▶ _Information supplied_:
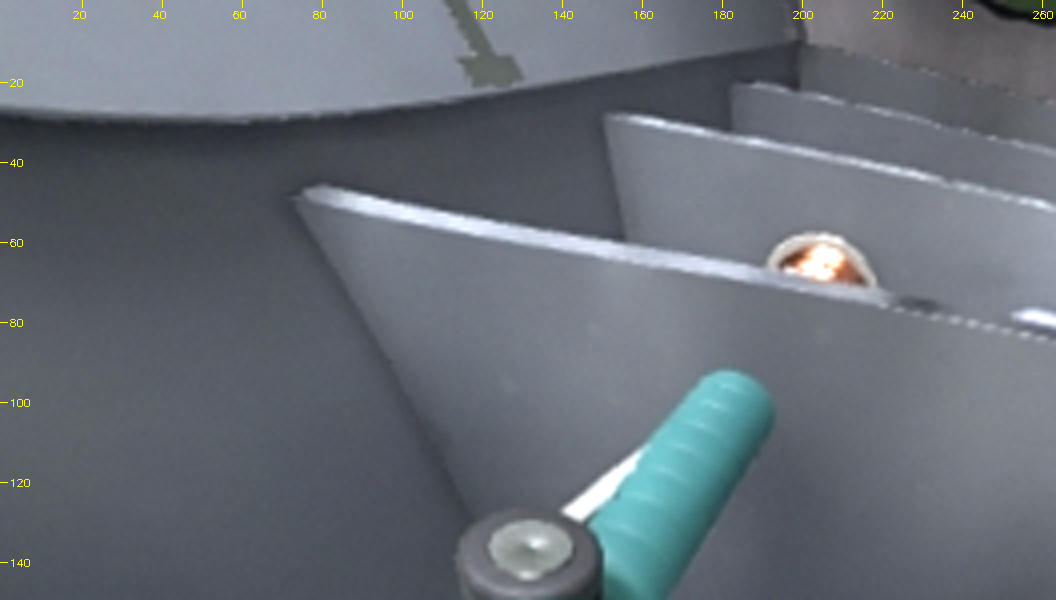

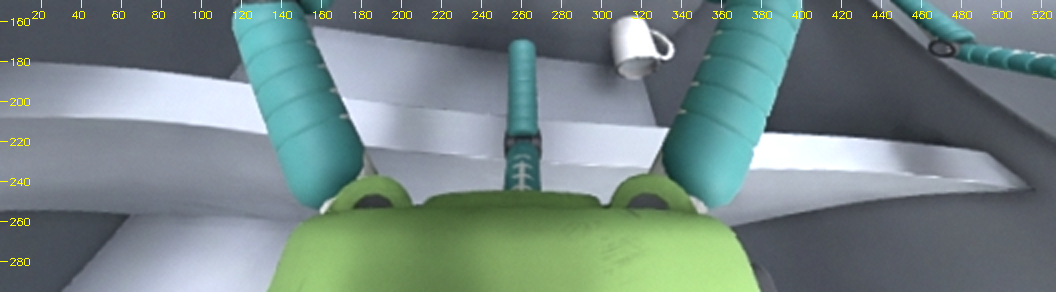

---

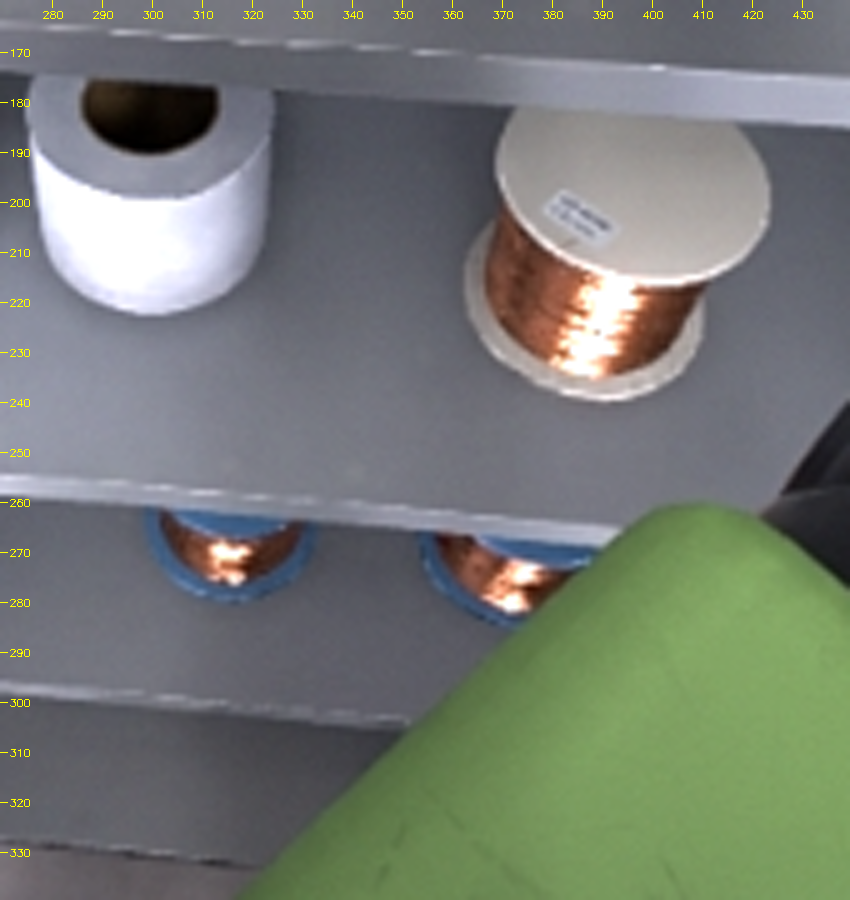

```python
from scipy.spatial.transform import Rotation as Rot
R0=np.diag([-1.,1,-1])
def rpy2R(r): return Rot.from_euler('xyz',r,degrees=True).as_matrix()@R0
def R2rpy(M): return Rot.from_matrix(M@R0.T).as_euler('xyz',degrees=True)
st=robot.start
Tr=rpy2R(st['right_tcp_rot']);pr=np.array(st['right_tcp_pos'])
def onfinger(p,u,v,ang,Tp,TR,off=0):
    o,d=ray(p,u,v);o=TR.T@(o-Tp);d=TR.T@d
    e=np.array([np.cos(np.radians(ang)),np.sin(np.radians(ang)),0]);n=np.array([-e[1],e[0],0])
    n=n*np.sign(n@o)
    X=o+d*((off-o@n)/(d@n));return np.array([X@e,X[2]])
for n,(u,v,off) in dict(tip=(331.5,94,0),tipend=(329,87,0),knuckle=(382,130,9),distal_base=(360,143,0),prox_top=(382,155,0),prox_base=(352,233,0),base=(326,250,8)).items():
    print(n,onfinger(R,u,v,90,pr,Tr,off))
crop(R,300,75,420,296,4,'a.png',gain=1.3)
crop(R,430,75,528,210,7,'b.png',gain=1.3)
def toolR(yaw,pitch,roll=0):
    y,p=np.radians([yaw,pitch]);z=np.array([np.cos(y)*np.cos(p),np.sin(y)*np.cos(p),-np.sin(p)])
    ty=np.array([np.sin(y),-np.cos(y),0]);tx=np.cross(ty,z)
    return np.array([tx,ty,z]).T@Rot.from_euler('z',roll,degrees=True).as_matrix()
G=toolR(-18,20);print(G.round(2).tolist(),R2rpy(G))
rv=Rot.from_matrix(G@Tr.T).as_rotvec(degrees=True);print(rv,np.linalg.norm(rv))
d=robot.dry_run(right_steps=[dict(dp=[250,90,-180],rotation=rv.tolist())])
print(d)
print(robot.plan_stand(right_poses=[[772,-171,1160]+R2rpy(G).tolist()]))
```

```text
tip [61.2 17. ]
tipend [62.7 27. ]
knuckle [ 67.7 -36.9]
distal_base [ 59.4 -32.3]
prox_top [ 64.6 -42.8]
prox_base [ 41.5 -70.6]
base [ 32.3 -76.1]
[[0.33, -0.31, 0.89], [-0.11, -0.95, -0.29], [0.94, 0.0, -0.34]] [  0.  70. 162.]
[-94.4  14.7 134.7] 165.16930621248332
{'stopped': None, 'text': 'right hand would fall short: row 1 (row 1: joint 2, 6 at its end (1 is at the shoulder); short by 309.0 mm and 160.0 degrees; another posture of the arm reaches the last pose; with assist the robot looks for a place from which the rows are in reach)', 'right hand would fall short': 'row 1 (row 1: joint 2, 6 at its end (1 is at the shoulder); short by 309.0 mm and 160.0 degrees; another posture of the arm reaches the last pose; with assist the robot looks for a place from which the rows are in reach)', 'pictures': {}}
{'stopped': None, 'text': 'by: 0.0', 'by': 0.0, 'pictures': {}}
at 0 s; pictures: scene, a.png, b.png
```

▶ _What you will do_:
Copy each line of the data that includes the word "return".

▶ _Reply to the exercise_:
def rpy2R(r): return Rot.from_euler('xyz',r,degrees=True).as_matrix()@R0
def R2rpy(M): return Rot.from_matrix(M@R0.T).as_euler('xyz',degrees=True)
    X=o+d*((off-o@n)/(d@n));return np.array([X@e,X[2]])
    return np.array([tx,ty,z]).T@Rot.from_euler('z',roll,degrees=True).as_matrix()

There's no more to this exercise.